Маяковский сам объяснил нам, кого именно он изображает, написав «Мистерию-буфф» и сделав сценографию этой драматической мистерии. Действие пьесы происходит в раю, куда попадают семь пар «нечистых» – рабочий, матрос, крестьянин и т. д., и семь пар «чистых» – король, император, буржуй и т. п. Это символическая пьеса, написанная в жанре средневековых мистерий, и костюмы к величественной буффонаде Маяковский рисовал соответствующие – так могли бы быть организованы театральные декорации средневековых подмостков Европы. Вспоминаются также костюмы Поповой, но художница рисовала свои костюмы не для столь прямого и адекватного адреса; Маяковский настаивает на пластике конкретного, им же придуманного, героя. Именно герои «Мистерии-буфф» – именно они: рабочий, буржуй, крестьянин, император – и населяют «Окна РОСТА»! И это очень важно: герои «Мистерии-буфф» и герои «Окон РОСТА» – это одни и те же люди. Они в раю и на фронтах Гражданской войны одновременно, они беседуют с Богом и обороняются от Юденича одновременно. Это те же самые люди – грани между символическим путешествием в рай и конкретикой Гражданской войны просто не существует. Маяковский в этом отношении ближе к эстетике Ван Гога или Микеланджело, нежели к классическому немецкому экспрессионизму.

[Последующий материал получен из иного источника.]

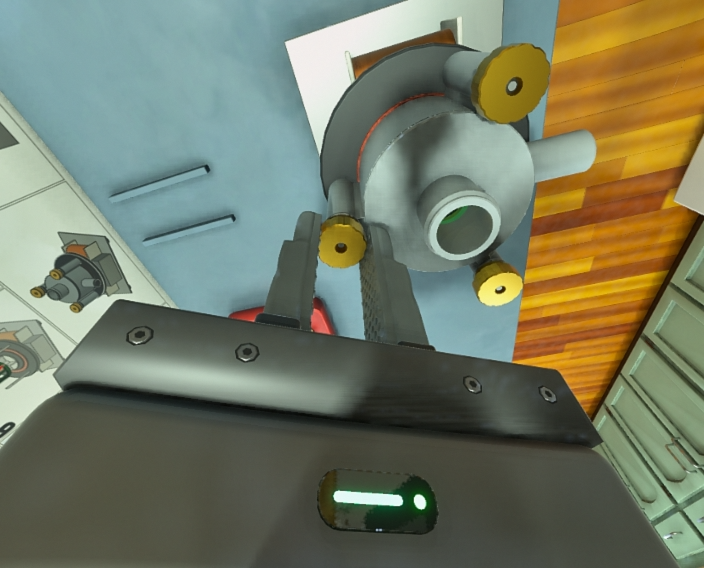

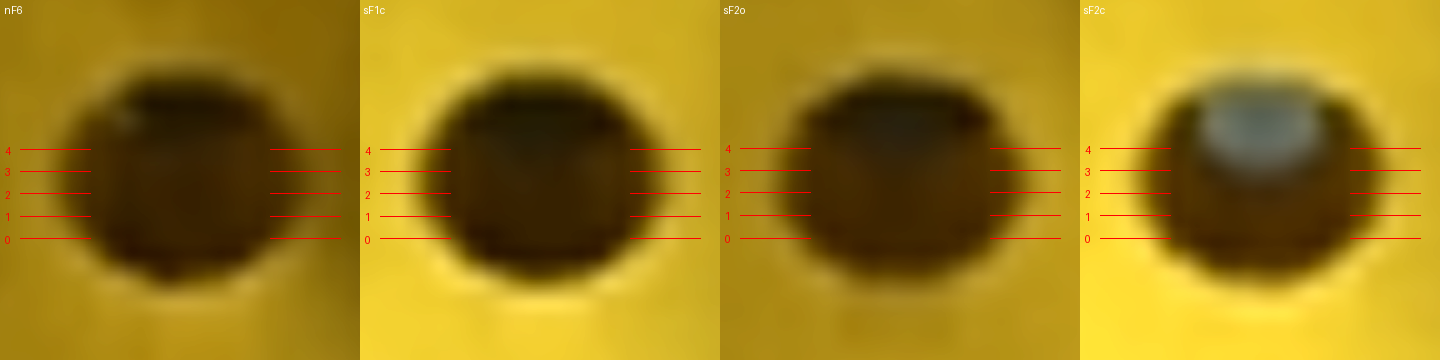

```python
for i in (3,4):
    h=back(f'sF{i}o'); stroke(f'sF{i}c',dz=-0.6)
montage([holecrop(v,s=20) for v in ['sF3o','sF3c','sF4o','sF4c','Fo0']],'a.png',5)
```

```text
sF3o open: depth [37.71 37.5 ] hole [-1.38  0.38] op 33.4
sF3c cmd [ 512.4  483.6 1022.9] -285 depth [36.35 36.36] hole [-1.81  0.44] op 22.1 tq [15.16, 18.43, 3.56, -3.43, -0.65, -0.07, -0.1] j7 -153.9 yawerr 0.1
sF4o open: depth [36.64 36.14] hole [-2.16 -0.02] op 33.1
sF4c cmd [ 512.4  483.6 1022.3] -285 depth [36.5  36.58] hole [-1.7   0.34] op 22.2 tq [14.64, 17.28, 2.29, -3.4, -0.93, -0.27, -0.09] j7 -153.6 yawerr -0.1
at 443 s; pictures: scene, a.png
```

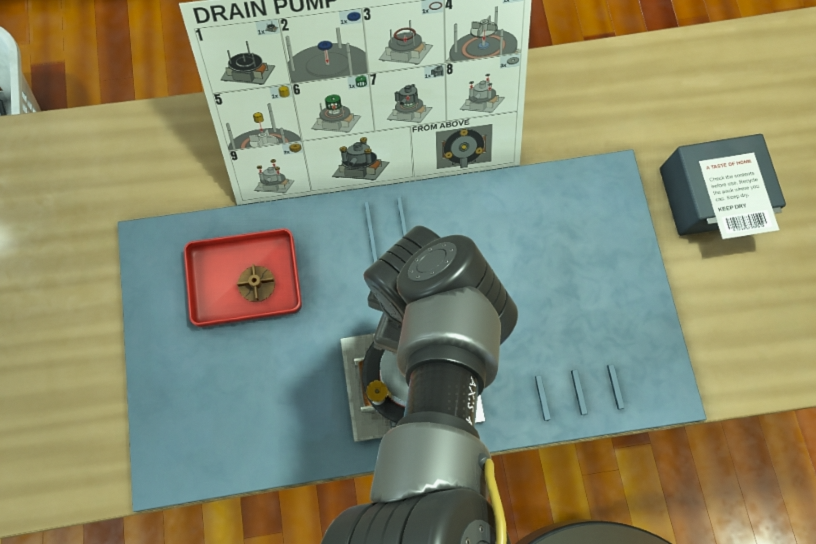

Если критерием стиля «экспрессионизм» считать преувеличенное значение средств выражения (красочный слой должен кричать, линия должна яриться), то следует признать, что Шагал и Блейк, Мунк и Маяковский не менее «экспрессионистичны», нежели Нольде или Кирхнер. Однако мы не числим Шагала по ведомству экспрессионизма по одной – но самой существенной причине: Шагал – это не художник, рисующий движение стихий. Не рисовал стихий и Маяковский.

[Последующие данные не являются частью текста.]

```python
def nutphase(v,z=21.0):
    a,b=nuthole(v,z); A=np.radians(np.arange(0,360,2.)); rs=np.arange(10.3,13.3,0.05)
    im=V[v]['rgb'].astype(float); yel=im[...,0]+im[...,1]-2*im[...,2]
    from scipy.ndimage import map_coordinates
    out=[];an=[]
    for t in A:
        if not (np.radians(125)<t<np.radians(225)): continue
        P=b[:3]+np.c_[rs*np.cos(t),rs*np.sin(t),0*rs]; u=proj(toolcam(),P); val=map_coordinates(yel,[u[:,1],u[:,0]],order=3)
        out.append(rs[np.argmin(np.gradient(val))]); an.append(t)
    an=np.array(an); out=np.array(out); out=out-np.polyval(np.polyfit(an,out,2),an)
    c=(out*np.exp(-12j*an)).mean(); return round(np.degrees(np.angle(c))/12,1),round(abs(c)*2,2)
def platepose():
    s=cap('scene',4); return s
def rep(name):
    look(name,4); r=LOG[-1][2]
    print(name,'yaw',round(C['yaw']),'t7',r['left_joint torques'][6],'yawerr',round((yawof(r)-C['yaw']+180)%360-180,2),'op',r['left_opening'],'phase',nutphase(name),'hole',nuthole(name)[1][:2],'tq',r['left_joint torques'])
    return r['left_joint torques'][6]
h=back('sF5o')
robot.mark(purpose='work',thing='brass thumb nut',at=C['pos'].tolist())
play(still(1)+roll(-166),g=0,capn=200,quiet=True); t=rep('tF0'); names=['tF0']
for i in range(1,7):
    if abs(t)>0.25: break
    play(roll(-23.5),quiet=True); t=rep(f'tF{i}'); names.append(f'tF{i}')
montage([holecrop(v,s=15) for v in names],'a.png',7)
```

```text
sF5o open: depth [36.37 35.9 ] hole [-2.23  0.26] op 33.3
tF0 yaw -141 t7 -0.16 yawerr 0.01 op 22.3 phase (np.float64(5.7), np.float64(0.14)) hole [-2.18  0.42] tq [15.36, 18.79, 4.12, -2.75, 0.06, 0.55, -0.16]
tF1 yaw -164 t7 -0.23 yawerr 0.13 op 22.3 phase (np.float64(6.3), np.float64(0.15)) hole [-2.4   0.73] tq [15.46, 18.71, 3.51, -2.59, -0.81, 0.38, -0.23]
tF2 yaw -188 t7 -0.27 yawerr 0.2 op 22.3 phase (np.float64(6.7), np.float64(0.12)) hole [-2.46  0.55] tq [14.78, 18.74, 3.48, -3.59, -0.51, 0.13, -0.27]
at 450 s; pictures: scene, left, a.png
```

Существенно важно в его рисовании (как и в поэзии) то, что Маяковский никогда не изображал толпу – он толпу презирал («ощетинит ножки стоглавая вошь»), а экспрессионизм рисовал именно движение толпы. Отношение Маяковского к народу исключительно сложное: для него нет понятия «нация», «государство», «племя» – все это относится к империалистической риторике, которая ему чужда: «Москва для нас не державный аркан, ведущий земли за нами».

Маяковский дает весьма ясное определение коллективу:

«Дяденька,

что вы делаете тут,

столько

больших дядей?»

Что?

Социализм:

свободный труд

Свободно

собравшихся людей.

Общество Республики, по Маяковскому, – это свободное собрание сознательных тружеников, лишенных имперских и национальных амбиций. Это марксистское, то есть классовое, представление об освобожденном труде, который один только и является критерием социального единения.

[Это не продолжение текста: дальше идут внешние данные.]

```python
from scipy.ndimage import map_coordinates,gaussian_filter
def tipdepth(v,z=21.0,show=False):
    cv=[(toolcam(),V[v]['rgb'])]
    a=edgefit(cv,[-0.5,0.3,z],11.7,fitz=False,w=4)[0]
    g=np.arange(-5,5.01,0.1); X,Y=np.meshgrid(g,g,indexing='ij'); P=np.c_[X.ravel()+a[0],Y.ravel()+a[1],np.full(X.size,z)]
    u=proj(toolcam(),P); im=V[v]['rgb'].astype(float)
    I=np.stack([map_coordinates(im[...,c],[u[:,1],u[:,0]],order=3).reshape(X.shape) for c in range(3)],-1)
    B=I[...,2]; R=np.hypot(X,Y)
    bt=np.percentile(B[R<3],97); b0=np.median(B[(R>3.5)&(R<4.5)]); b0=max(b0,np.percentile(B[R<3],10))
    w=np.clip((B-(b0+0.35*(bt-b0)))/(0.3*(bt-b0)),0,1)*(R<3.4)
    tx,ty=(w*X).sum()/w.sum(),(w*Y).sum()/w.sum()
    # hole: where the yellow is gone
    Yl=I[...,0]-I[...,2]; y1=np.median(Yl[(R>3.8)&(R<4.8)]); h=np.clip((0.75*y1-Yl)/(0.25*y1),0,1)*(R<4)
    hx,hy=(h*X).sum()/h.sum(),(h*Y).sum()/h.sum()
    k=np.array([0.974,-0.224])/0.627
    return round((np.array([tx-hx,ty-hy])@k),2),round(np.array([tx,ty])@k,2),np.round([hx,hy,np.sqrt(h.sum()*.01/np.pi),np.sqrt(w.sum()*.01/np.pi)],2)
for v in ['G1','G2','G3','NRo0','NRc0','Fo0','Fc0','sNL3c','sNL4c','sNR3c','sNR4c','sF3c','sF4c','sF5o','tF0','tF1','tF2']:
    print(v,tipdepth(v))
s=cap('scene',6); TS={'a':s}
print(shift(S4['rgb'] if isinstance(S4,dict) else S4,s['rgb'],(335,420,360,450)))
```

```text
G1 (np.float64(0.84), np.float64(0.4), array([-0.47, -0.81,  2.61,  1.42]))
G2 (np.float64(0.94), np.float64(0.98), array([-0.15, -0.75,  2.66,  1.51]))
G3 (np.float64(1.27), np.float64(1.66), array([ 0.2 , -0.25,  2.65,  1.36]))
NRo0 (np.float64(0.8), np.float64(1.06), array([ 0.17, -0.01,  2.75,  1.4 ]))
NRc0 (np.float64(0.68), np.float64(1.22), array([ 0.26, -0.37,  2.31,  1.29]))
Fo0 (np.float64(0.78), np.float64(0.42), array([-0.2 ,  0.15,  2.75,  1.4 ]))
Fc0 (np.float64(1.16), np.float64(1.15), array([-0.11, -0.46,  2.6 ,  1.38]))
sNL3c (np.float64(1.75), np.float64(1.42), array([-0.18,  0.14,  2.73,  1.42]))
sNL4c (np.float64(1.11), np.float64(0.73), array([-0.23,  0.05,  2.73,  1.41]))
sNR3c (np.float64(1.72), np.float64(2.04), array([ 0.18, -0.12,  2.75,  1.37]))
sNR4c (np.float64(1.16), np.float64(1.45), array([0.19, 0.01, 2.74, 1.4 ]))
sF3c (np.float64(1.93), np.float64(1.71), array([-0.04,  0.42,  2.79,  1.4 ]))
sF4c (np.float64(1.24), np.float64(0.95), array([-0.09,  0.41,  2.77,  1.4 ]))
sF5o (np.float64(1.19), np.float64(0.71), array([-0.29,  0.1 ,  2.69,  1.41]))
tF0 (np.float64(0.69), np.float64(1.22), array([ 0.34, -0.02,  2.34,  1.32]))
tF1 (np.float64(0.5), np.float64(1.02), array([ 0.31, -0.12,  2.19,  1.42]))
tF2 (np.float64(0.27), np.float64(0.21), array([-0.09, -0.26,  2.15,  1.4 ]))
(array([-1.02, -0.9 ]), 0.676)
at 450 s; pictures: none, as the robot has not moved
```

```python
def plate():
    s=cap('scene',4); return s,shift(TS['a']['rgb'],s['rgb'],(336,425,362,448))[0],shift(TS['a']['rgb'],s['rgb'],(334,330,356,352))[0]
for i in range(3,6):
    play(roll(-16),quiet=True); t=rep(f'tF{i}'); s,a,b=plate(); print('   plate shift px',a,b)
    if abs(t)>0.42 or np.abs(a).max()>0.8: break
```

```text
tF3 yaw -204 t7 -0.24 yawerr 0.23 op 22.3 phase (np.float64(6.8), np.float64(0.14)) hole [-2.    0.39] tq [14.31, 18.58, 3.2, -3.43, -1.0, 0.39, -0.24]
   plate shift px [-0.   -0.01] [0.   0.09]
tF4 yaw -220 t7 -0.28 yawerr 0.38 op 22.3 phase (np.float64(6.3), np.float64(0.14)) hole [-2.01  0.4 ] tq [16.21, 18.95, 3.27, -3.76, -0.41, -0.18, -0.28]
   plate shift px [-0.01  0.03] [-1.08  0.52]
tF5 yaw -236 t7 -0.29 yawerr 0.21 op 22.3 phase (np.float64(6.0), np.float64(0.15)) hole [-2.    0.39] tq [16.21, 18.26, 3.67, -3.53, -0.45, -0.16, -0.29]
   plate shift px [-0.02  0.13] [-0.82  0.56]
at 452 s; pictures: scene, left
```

Ничего общего с толпой империи, идущей на войну с другой толпой из соседней империи, это общество не имеет и иметь не может.

Я счастлив,

что я

этой силы частица,

что общие

даже слезы из глаз.

Сильнее

и чище

нельзя причаститься

великому чувству

по имени —

класс!

Именно «класс» – но не род, не нация, не государство, не религия; только класс «труждающихся и обремененных», как говорит Писание, и достоин сострадания.

Про это – написана «Мистерия-буфф». Про это – нарисованы «Окна РОСТА».

И совершенно про иное написаны тысячи полотен немецкого экспрессионизма, выкликающие из глубин спонтанную национальную родовую стихию.

Принято, однако, числить Маяковского по ведомству экспрессионизма – и это ведет к эстетическому казусу. Стоит углубиться в анализ – путаница усугубляется.

3

Непосредственно из немецкого экспрессионизма (мастера работали рядом и учились, иногда даже наследовали приему) выросло движение, опровергающее экспрессионизм. Немецкий экспрессионизм (искусство времен Первой мировой) был в Германии преодолен искусством межвоенного времени, рефлексией на торжество стихий. Кирхнер и Нольде рисовали ярость и порыв, страдания и крики толпы, но на смену брутальным жестам пришла аналитика. После романов, написанных Эрнстом Юнгером, появились книги Эриха Ремарка – и, что еще более существенно – пьесы Бертольда Брехта. Драматургия Брехта хранит черты экспрессионизма, но это ни в коем случае не экспрессионизм. И приходится признать: либо экспрессионизм – это не то, что мы имеем в виду, называя огульно одним и тем же словом и Мунка и Нольде; либо экспрессионизм XX века – лишь одно из проявлений экспрессионизма как такового.